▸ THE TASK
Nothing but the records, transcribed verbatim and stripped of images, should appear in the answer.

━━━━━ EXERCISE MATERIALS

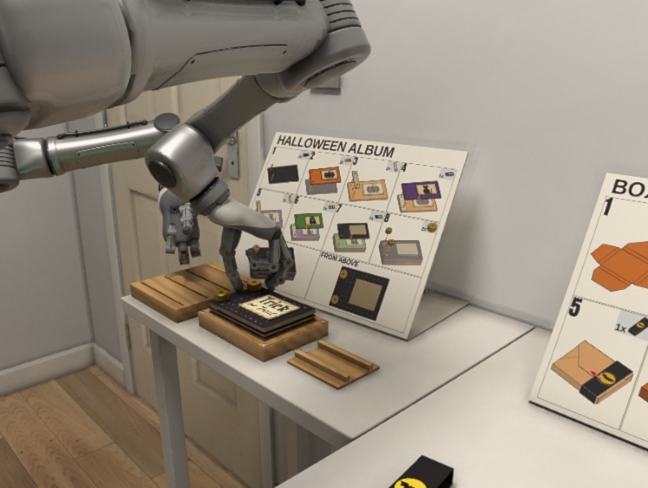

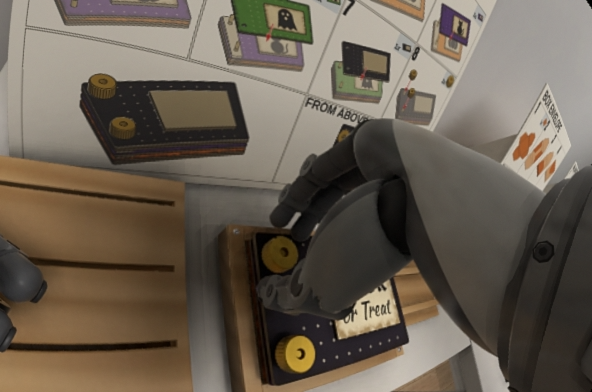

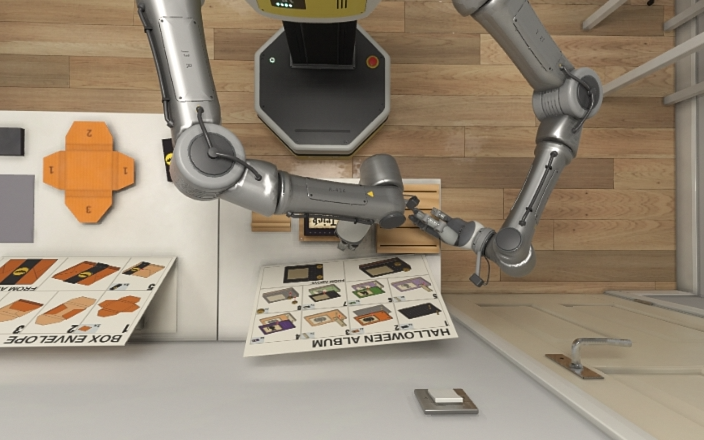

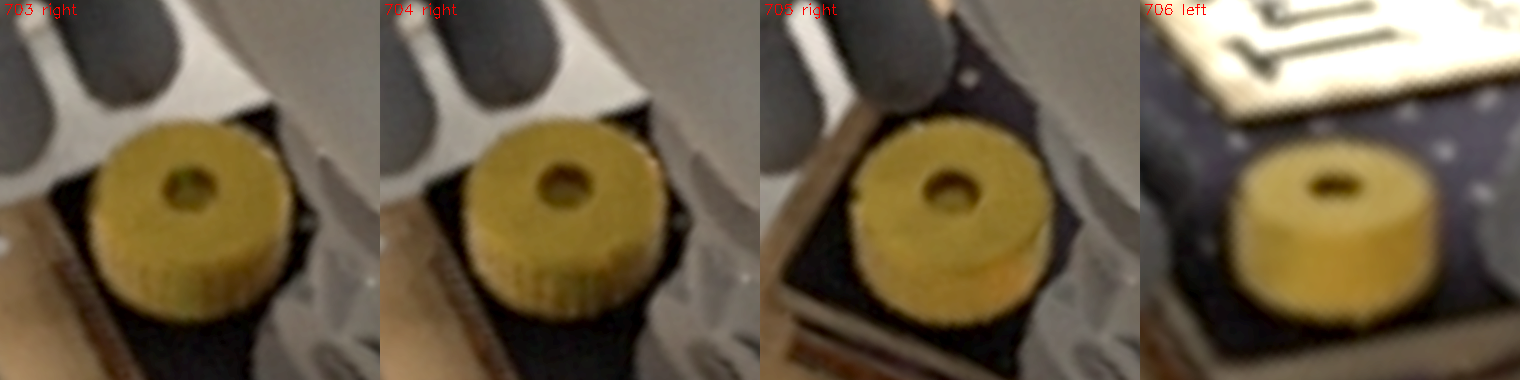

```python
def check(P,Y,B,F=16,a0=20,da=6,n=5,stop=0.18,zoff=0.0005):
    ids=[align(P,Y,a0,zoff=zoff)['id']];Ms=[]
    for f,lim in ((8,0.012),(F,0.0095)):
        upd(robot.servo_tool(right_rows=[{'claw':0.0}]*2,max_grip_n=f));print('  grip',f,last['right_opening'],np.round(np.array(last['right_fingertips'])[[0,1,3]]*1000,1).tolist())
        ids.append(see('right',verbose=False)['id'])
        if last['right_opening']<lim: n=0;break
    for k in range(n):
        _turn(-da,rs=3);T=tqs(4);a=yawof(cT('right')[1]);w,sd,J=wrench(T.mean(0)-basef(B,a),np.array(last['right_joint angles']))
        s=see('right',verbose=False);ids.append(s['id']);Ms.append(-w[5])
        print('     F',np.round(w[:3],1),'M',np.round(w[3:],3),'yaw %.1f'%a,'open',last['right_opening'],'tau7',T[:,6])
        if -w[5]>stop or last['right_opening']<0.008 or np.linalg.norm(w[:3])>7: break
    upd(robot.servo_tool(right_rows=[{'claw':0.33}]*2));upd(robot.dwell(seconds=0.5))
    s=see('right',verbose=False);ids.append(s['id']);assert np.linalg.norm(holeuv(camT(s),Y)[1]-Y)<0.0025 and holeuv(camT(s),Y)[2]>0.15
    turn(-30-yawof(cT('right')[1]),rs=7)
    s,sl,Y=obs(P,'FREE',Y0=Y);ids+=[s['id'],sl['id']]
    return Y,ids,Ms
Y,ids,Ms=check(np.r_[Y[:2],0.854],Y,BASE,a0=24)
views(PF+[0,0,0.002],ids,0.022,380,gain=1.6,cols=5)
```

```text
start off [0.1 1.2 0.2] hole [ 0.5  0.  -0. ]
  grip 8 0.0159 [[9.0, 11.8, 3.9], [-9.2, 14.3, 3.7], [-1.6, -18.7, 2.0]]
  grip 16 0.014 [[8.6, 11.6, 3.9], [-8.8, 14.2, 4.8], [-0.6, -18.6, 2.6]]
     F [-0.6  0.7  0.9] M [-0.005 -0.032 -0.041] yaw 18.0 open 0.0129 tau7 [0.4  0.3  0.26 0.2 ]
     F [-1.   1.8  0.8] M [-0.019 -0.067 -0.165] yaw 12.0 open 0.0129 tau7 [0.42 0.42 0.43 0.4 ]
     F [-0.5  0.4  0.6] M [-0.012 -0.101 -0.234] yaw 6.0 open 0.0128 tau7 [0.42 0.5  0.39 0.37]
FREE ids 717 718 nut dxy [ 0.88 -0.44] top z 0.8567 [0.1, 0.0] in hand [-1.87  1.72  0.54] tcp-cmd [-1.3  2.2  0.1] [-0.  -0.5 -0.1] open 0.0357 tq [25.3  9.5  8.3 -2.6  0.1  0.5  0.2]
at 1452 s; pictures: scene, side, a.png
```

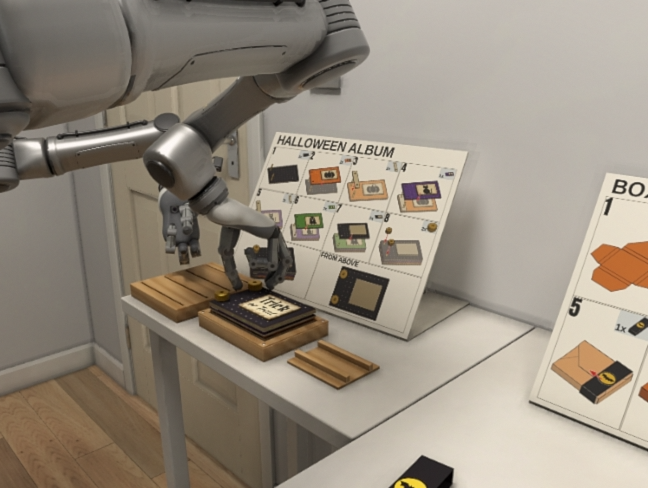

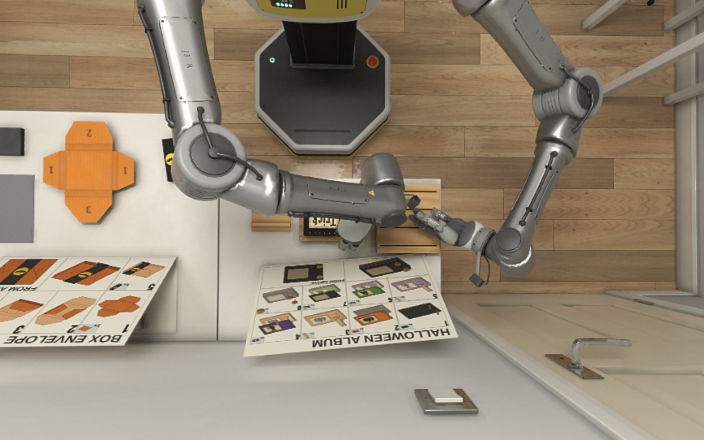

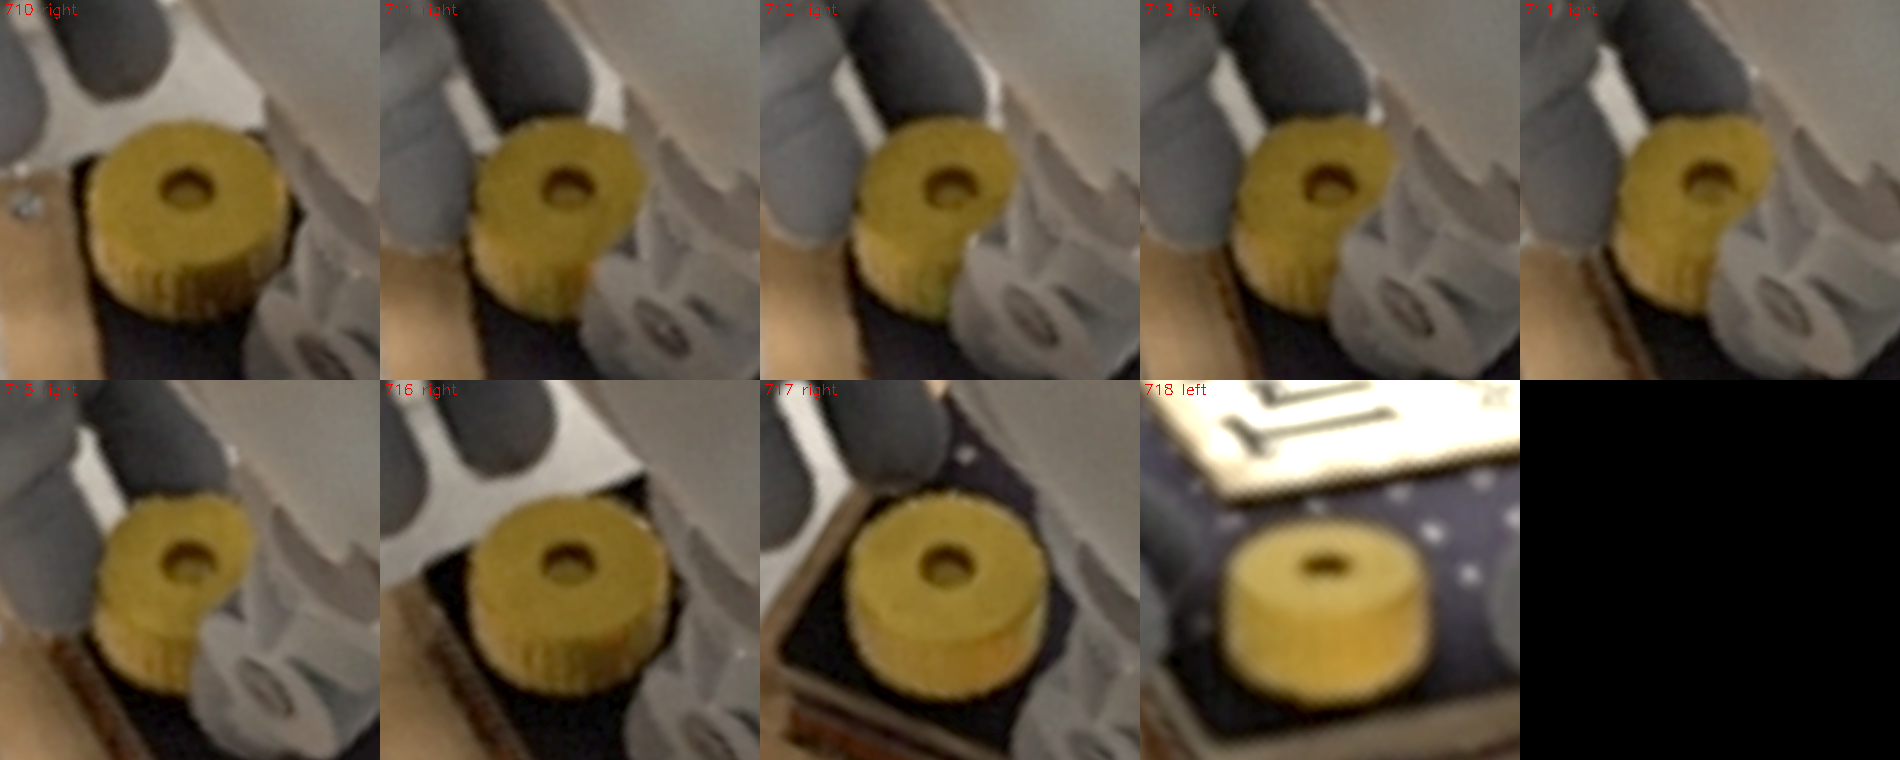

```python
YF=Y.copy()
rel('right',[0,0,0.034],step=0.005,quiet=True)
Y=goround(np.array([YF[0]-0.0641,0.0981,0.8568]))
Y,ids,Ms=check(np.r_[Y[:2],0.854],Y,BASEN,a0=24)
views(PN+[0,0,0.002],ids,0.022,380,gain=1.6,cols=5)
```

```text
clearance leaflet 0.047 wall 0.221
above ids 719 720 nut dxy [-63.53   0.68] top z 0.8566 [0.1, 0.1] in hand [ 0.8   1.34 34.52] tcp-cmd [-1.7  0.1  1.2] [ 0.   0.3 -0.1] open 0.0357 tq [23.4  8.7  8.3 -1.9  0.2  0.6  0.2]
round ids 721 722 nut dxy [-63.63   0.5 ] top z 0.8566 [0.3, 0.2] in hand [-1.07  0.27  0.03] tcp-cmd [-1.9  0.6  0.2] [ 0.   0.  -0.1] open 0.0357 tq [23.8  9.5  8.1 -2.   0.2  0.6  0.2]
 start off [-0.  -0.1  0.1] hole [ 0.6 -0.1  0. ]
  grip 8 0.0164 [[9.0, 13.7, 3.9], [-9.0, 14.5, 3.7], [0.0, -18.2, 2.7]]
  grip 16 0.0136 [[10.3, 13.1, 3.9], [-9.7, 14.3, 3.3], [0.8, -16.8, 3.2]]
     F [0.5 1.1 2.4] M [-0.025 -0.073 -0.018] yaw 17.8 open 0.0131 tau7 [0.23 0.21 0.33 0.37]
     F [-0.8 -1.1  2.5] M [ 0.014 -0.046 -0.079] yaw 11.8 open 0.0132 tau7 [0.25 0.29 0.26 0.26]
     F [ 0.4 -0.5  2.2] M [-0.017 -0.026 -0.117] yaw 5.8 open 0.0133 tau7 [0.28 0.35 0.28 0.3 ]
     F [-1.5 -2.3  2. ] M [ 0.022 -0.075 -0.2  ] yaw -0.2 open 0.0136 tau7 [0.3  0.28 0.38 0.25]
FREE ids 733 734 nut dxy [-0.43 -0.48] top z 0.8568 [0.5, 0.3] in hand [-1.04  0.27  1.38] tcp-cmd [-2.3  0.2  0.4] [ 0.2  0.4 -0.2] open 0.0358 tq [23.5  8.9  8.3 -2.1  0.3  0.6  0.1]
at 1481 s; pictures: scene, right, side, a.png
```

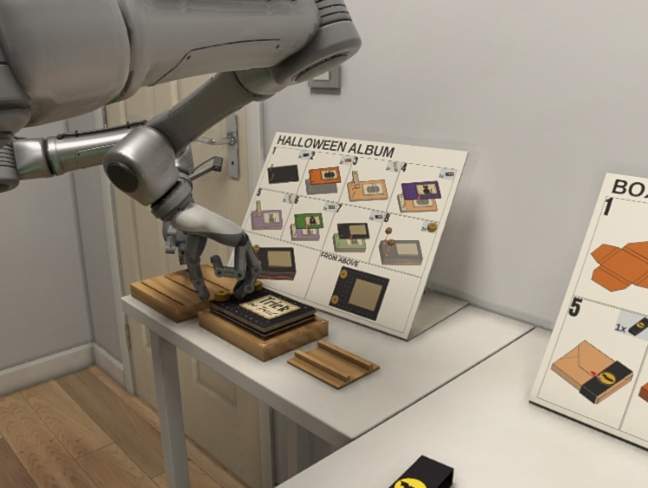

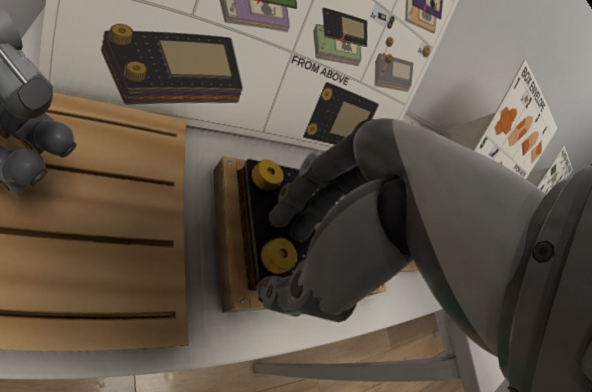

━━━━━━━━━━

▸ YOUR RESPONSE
```python
def check(P,Y,B,F=16,a0=20,da=6,n=5,stop=0.18,zoff=0.0005):
    ids=[align(P,Y,a0,zoff=zoff)['id']];Ms=[]
    for f,lim in ((8,0.012),(F,0.0095)):
        upd(robot.servo_tool(right_rows=[{'claw':0.0}]*2,max_grip_n=f));print('  grip',f,last['right_opening'],np.round(np.array(last['right_fingertips'])[[0,1,3]]*1000,1).tolist())
        ids.append(see('right',verbose=False)['id'])
        if last['right_opening']<lim: n=0;break
    for k in range(n):
        _turn(-da,rs=3);T=tqs(4);a=yawof(cT('right')[1]);w,sd,J=wrench(T.mean(0)-basef(B,a),np.array(last['right_joint angles']))
        s=see('right',verbose=False);ids.append(s['id']);Ms.append(-w[5])
        print('     F',np.round(w[:3],1),'M',np.round(w[3:],3),'yaw %.1f'%a,'open',last['right_opening'],'tau7',T[:,6])
        if -w[5]>stop or last['right_opening']<0.008 or np.linalg.norm(w[:3])>7: break
    upd(robot.servo_tool(right_rows=[{'claw':0.33}]*2));upd(robot.dwell(seconds=0.5))
    s=see('right',verbose=False);ids.append(s['id']);assert np.linalg.norm(holeuv(camT(s),Y)[1]-Y)<0.0025 and holeuv(camT(s),Y)[2]>0.15
    turn(-30-yawof(cT('right')[1]),rs=7)
    s,sl,Y=obs(P,'FREE',Y0=Y);ids+=[s['id'],sl['id']]
    return Y,ids,Ms
Y,ids,Ms=check(np.r_[Y[:2],0.854],Y,BASE,a0=24)
views(PF+[0,0,0.002],ids,0.022,380,gain=1.6,cols=5)
```

```text
start off [0.1 1.2 0.2] hole [ 0.5  0.  -0. ]
  grip 8 0.0159 [[9.0, 11.8, 3.9], [-9.2, 14.3, 3.7], [-1.6, -18.7, 2.0]]
  grip 16 0.014 [[8.6, 11.6, 3.9], [-8.8, 14.2, 4.8], [-0.6, -18.6, 2.6]]
     F [-0.6  0.7  0.9] M [-0.005 -0.032 -0.041] yaw 18.0 open 0.0129 tau7 [0.4  0.3  0.26 0.2 ]
     F [-1.   1.8  0.8] M [-0.019 -0.067 -0.165] yaw 12.0 open 0.0129 tau7 [0.42 0.42 0.43 0.4 ]
     F [-0.5  0.4  0.6] M [-0.012 -0.101 -0.234] yaw 6.0 open 0.0128 tau7 [0.42 0.5  0.39 0.37]
FREE ids 717 718 nut dxy [ 0.88 -0.44] top z 0.8567 [0.1, 0.0] in hand [-1.87  1.72  0.54] tcp-cmd [-1.3  2.2  0.1] [-0.  -0.5 -0.1] open 0.0357 tq [25.3  9.5  8.3 -2.6  0.1  0.5  0.2]
at 1452 s; pictures: scene, side, a.png
```




```python
YF=Y.copy()
rel('right',[0,0,0.034],step=0.005,quiet=True)
Y=goround(np.array([YF[0]-0.0641,0.0981,0.8568]))
Y,ids,Ms=check(np.r_[Y[:2],0.854],Y,BASEN,a0=24)
views(PN+[0,0,0.002],ids,0.022,380,gain=1.6,cols=5)
```

```text
clearance leaflet 0.047 wall 0.221
above ids 719 720 nut dxy [-63.53   0.68] top z 0.8566 [0.1, 0.1] in hand [ 0.8   1.34 34.52] tcp-cmd [-1.7  0.1  1.2] [ 0.   0.3 -0.1] open 0.0357 tq [23.4  8.7  8.3 -1.9  0.2  0.6  0.2]
round ids 721 722 nut dxy [-63.63   0.5 ] top z 0.8566 [0.3, 0.2] in hand [-1.07  0.27  0.03] tcp-cmd [-1.9  0.6  0.2] [ 0.   0.  -0.1] open 0.0357 tq [23.8  9.5  8.1 -2.   0.2  0.6  0.2]
 start off [-0.  -0.1  0.1] hole [ 0.6 -0.1  0. ]
  grip 8 0.0164 [[9.0, 13.7, 3.9], [-9.0, 14.5, 3.7], [0.0, -18.2, 2.7]]
  grip 16 0.0136 [[10.3, 13.1, 3.9], [-9.7, 14.3, 3.3], [0.8, -16.8, 3.2]]
     F [0.5 1.1 2.4] M [-0.025 -0.073 -0.018] yaw 17.8 open 0.0131 tau7 [0.23 0.21 0.33 0.37]
     F [-0.8 -1.1  2.5] M [ 0.014 -0.046 -0.079] yaw 11.8 open 0.0132 tau7 [0.25 0.29 0.26 0.26]
     F [ 0.4 -0.5  2.2] M [-0.017 -0.026 -0.117] yaw 5.8 open 0.0133 tau7 [0.28 0.35 0.28 0.3 ]
     F [-1.5 -2.3  2. ] M [ 0.022 -0.075 -0.2  ] yaw -0.2 open 0.0136 tau7 [0.3  0.28 0.38 0.25]
FREE ids 733 734 nut dxy [-0.43 -0.48] top z 0.8568 [0.5, 0.3] in hand [-1.04  0.27  1.38] tcp-cmd [-2.3  0.2  0.4] [ 0.2  0.4 -0.2] open 0.0358 tq [23.5  8.9  8.3 -2.1  0.3  0.6  0.1]
at 1481 s; pictures: scene, right, side, a.png
```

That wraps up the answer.